L'architecture abstraite que je recommande vivement est celle proposée par A. Balla dans son article (par ici) :
Balla, A. (2009). Designing pedagogical learning environment. International Journal of Advanced Science and Technology, 6, 1-14.
Cette architecture montre les sous-systèmes principaux d'une plate-forme e-Learning et les différentes interactions possibles entre eux.
Chaque sous-système peut être une simple implémentation ou bien une implémentation basée sur un modèle plus complexe. Une simple implémentation peut être une implémentation CRUD avec une vérification des données saisies. Dans ce cas, la plate-forme e-Learning est réduite à un Système d'Information Transactionnel. Cela peut donner de bons résultats mais il surcharge les utilisateurs qui doivent assurer des tâches additionnelles. Une implementation plus complexe peut faire appel à des techniques en Intelligence Artificielle ou en Web Sémantique pour automatiser des tâches ou bien pour fournir des outils qui assistent les utilisateurs durant leurs activités pédagogiques sur la plate-forme.
A titre d'exemple, le sous système "Learning History" qui représente le modèle de l'apprenant peut être simple ou bien complexe. Une simple implémentation peut être une sauvegarde des cours visités par l'apprenant. Les cours visités signifient l'état de progression de l'apprenant (tel que suggéré dans cet article). Il peut être un peu plus complexe; il peut sauvegarder d'autres informations telles que le nombres de visites, le temps passé sur chaque cours et les interaction effectuées durant sa visite à ce cours. Finalement, ce sous système peut utiliser une ontologie qui modélise les concept du domaine étudié et se concentre sur les concept acquis au lieu des cours visités. Une telle implémentation permettra d'étendre le champs de suivi en dehors même de la plate-forme pour obtenir une meilleure visibilité sur l'activité d'apprentissage en ligne de l'apprenant tel est le cas dans l'article suivant :
Khatraoui, M., Bousbia, N., & Balla, A. Aide à l’évaluation de la similarité sémantique entre un cours et les pages visitées par un apprenant dans une FOAD.

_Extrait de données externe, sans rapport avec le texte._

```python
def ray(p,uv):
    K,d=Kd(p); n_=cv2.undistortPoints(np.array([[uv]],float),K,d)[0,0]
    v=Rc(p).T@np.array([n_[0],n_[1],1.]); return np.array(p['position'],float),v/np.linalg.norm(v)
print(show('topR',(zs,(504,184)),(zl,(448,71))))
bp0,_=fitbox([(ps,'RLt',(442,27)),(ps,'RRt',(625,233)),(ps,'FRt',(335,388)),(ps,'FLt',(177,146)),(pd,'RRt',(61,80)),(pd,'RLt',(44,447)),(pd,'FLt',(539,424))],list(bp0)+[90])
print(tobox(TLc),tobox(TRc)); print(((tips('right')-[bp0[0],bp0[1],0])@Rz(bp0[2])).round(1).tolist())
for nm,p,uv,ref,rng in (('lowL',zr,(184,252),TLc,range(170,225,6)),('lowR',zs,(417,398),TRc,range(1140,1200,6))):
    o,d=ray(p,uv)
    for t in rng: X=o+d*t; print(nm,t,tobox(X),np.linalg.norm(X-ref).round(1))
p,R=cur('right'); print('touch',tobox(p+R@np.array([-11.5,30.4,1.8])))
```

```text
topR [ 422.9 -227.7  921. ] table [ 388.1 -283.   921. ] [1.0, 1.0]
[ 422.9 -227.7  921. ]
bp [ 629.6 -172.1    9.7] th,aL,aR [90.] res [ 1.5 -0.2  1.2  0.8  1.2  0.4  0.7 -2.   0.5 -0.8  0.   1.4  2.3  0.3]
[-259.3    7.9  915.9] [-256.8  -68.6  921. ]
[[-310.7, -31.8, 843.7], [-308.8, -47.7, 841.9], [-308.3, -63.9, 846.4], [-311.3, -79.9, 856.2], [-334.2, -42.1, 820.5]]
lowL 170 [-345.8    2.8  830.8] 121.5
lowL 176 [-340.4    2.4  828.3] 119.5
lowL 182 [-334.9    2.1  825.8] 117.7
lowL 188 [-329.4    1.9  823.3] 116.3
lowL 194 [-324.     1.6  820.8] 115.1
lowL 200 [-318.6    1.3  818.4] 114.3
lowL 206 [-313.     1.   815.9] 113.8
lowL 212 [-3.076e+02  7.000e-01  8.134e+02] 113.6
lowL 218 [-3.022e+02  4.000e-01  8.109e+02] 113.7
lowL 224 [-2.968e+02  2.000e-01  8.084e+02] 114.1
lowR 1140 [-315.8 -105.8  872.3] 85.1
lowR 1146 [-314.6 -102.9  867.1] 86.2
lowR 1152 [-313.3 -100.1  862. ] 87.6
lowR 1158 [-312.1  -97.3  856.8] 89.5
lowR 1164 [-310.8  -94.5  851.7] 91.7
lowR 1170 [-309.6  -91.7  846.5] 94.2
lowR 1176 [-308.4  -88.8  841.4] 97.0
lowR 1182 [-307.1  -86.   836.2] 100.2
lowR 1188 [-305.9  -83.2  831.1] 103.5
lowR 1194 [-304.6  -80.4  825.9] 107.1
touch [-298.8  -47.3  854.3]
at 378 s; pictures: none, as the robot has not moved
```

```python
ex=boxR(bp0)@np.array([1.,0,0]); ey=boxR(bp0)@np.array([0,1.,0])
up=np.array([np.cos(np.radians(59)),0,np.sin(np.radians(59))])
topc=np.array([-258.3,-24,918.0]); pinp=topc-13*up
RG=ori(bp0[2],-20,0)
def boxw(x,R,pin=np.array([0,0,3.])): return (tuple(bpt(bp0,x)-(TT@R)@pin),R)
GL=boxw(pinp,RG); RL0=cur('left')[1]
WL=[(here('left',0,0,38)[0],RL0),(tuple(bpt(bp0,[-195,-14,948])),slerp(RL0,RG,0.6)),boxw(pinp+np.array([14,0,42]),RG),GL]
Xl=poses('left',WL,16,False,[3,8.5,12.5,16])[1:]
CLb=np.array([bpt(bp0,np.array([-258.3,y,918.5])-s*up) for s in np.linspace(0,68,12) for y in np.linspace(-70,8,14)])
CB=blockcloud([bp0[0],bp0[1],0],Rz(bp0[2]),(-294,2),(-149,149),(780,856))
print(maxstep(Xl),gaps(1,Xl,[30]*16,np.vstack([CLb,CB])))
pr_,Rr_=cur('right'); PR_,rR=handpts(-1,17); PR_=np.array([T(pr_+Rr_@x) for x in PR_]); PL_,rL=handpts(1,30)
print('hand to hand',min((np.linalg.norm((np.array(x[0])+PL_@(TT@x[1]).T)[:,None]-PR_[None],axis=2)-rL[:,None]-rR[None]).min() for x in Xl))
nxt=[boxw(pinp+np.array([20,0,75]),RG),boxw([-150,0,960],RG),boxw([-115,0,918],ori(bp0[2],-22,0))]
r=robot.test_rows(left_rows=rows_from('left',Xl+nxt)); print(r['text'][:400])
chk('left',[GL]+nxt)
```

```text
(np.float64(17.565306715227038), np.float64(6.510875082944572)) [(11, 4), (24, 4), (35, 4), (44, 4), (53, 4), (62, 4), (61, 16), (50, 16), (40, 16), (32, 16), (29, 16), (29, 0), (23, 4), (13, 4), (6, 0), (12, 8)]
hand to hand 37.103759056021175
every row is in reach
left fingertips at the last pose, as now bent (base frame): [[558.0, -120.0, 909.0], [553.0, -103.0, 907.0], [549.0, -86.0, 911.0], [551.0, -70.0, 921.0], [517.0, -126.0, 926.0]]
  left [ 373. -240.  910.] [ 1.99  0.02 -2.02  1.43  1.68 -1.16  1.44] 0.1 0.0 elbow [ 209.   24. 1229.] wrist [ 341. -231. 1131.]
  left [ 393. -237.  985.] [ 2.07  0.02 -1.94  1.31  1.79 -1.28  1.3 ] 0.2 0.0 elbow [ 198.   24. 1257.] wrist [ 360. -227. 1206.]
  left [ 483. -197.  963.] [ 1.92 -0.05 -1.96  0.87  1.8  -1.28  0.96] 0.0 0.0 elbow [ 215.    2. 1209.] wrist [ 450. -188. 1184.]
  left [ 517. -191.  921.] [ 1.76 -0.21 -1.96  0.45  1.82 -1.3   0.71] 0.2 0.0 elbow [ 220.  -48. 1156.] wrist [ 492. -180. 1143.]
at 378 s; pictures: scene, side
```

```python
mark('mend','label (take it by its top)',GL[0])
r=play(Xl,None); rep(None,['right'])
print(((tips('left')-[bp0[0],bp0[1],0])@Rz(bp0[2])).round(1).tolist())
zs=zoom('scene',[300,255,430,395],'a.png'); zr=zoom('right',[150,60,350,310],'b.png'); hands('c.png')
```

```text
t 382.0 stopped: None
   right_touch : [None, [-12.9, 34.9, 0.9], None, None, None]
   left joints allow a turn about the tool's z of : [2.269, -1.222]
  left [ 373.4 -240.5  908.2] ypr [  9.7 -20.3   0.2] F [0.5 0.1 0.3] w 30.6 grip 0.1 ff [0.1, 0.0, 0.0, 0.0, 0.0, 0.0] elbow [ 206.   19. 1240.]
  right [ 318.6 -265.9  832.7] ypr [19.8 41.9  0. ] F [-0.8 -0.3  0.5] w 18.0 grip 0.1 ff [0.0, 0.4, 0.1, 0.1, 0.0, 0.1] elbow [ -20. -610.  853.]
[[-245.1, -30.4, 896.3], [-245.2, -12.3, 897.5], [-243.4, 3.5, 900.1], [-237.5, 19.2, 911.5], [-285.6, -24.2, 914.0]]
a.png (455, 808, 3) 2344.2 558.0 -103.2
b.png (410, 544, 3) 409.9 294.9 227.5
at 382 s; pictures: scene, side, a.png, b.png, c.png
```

(Disponible ici POUR LE MOMENT)
L'importance de cette architecture réside dans le fait qu'elle n'impose pas des modélisations pour les différents sous-systèmes. Cela permet aux chercheurs (et aux autres) de se concentrer sur une seule partie qui sera le cadre de leurs études en prenant pour les autres parties les modèles les plus simples et les plus génériques.
L'importance de cet article dépasse de loin l'architecture. En effet cet article s'intéresse aussi aux points suivants :
- Les avantages et les inconvénients du e-Learning,
- Les deux grandes écoles dans la conception des palteformes e-Learning,
- Les acteurs d'une plateforme e-Learning,
- Le processus à suivre pour la mise en oeuvre d'un cours en ligne.